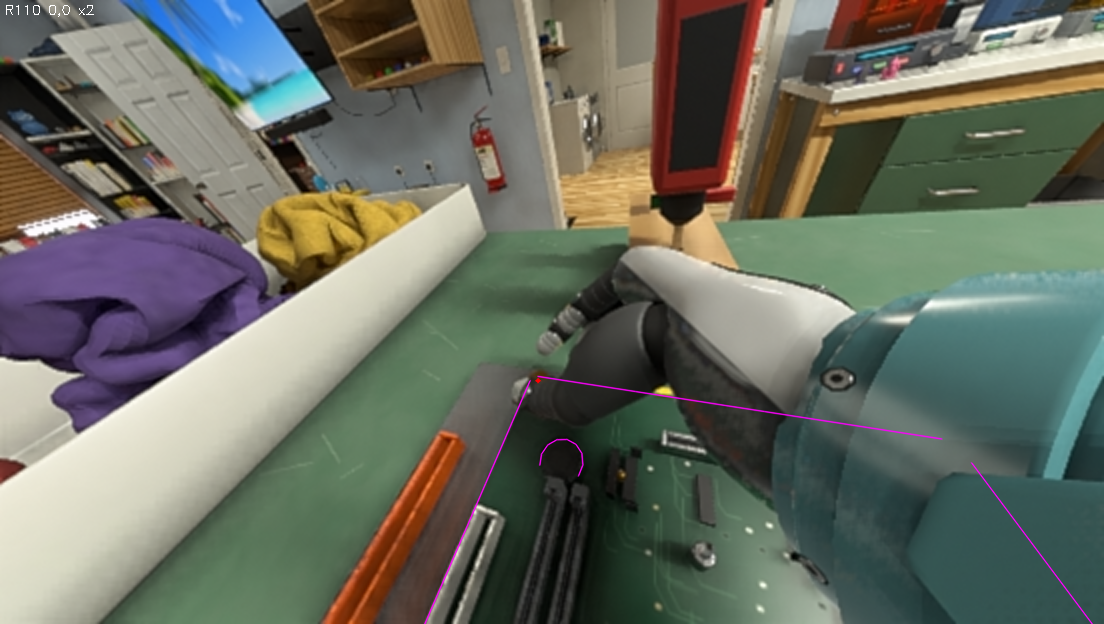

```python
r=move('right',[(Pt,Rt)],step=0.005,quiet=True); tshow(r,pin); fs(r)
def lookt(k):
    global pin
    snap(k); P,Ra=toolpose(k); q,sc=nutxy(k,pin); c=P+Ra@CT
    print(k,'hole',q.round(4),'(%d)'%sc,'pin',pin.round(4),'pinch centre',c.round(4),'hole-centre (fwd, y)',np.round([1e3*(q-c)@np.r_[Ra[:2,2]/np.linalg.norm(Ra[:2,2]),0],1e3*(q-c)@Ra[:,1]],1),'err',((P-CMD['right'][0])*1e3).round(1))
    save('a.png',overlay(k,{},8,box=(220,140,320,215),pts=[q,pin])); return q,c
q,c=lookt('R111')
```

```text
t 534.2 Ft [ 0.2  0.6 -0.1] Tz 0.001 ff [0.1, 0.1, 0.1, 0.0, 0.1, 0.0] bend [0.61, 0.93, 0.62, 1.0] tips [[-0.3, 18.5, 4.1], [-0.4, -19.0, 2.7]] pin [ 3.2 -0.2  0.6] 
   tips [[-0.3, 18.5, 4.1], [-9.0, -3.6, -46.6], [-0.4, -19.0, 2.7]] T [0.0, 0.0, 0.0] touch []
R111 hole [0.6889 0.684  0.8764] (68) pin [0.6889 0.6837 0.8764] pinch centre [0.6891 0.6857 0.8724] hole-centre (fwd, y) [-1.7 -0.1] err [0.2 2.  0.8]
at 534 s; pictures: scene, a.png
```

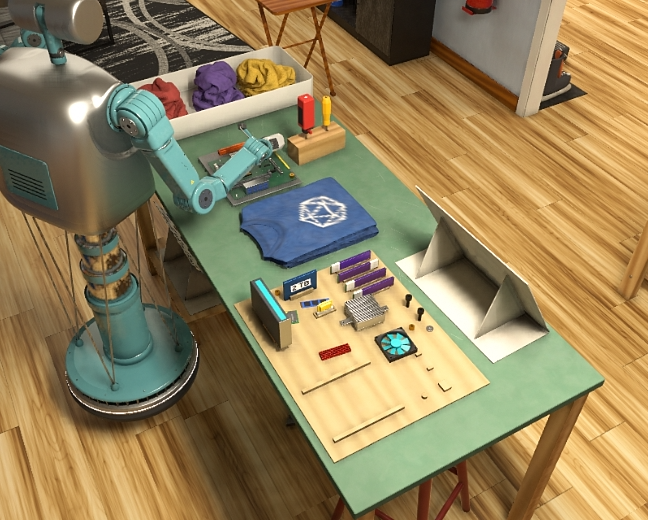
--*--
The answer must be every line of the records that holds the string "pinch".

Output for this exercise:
    print(k,'hole',q.round(4),'(%d)'%sc,'pin',pin.round(4),'pinch centre',c.round(4),'hole-centre (fwd, y)',np.round([1e3*(q-c)@np.r_[Ra[:2,2]/np.linalg.norm(Ra[:2,2]),0],1e3*(q-c)@Ra[:,1]],1),'err',((P-CMD['right'][0])*1e3).round(1))
R111 hole [0.6889 0.684  0.8764] (68) pin [0.6889 0.6837 0.8764] pinch centre [0.6891 0.6857 0.8724] hole-centre (fwd, y) [-1.7 -0.1] err [0.2 2.  0.8]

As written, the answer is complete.